Why should we care about primates? What do we humans have in common with simians and prosimians? What are the implications of the fact that a hairy being living in the forest shares 98% of our gene pool? The answer may seem easy, but it involves many issues and has many consequences. Knowledge about primates is important because we ourselves are primates. Or, to be more precise, we Homo sapiens are one of the over 200 species of existing primates (but some estimates speak of over 500 species). Getting to know primates, therefore, helps us understand to what extent we are part of nature and, at the same time, how are our distinctive features are hardly unique but rather a variation on a theme of unexpected biological complexity.
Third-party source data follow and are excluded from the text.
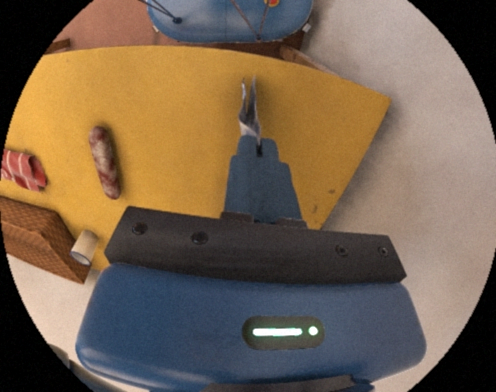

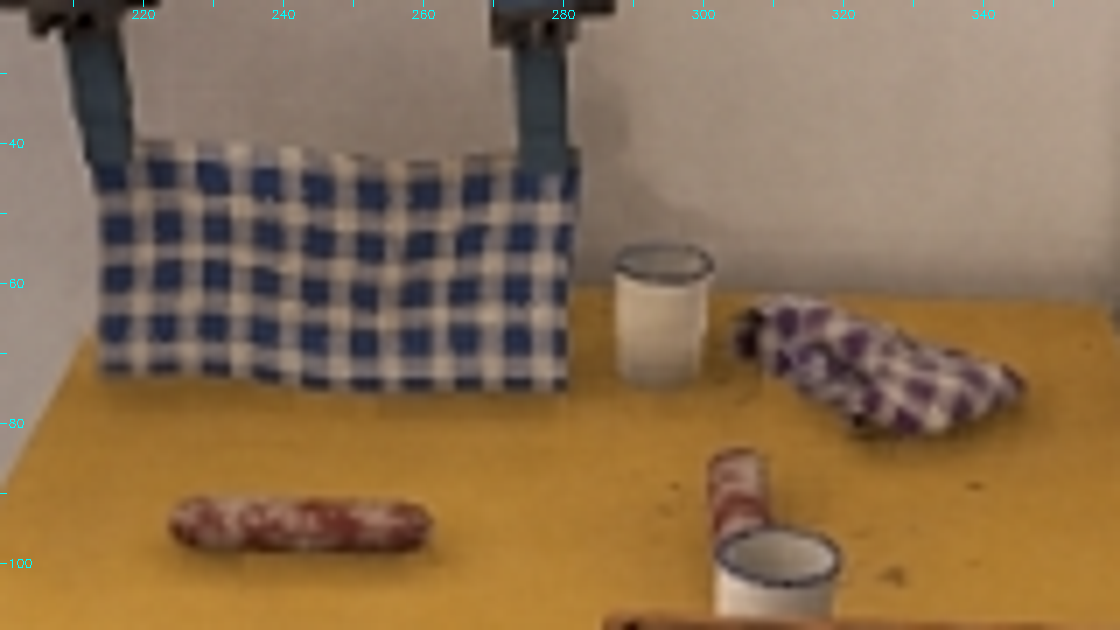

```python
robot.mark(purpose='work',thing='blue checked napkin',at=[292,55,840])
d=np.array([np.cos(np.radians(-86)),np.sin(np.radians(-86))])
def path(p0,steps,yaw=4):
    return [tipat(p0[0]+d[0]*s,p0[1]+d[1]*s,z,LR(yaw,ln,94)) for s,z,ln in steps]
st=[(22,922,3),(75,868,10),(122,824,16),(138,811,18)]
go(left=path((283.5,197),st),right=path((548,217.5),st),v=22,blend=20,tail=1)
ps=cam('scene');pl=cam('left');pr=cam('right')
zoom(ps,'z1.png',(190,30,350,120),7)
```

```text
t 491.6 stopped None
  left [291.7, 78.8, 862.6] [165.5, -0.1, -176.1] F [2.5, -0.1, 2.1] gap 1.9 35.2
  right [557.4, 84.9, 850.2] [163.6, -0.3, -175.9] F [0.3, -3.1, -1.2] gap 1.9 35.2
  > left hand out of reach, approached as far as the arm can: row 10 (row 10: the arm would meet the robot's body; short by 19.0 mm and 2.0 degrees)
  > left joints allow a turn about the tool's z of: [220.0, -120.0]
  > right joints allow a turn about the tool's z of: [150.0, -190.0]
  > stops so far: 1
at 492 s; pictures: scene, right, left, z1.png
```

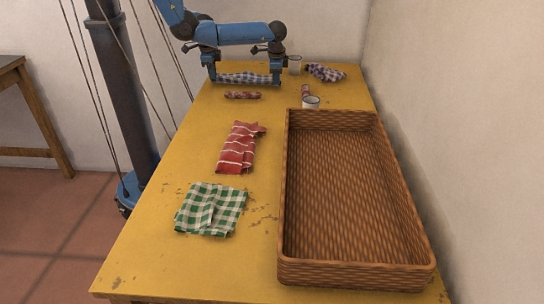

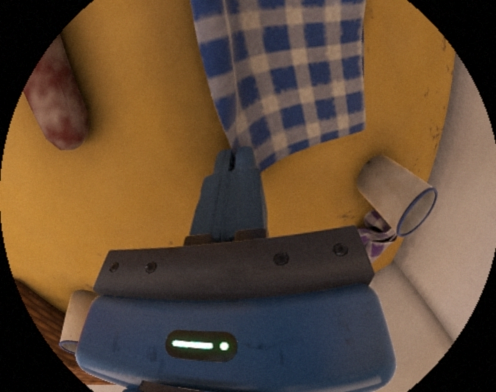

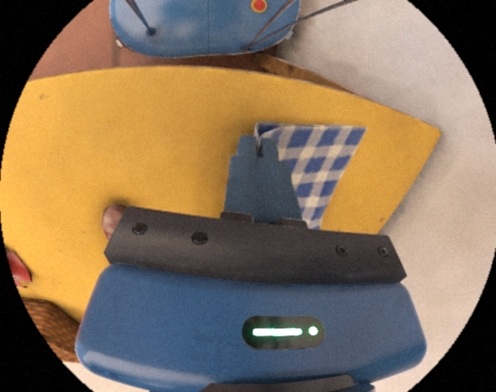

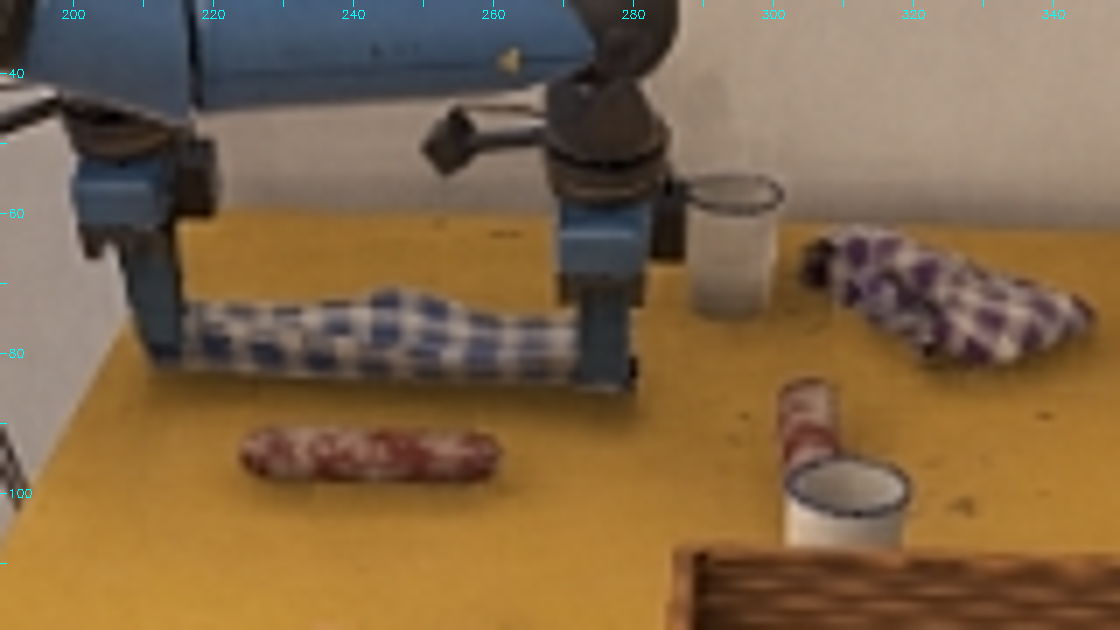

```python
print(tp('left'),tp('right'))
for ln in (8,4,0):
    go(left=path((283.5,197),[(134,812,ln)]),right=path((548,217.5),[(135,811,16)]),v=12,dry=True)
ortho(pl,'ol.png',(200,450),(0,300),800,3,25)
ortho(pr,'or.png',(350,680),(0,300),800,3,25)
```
If, moreover, we turn our attention to so-called anthropomorphous simians, we will realize that many of our basic gestures and some of the more refined ones are only modulations of behaviours that are relatively widespread among our closest relations.

Giorgio Manzi teaches Paleoanthropology, Human Ecology and Natural History of Primates at La Sapienza University in Rome, where he also directs the Giuseppe Sergi Anthropology Museum.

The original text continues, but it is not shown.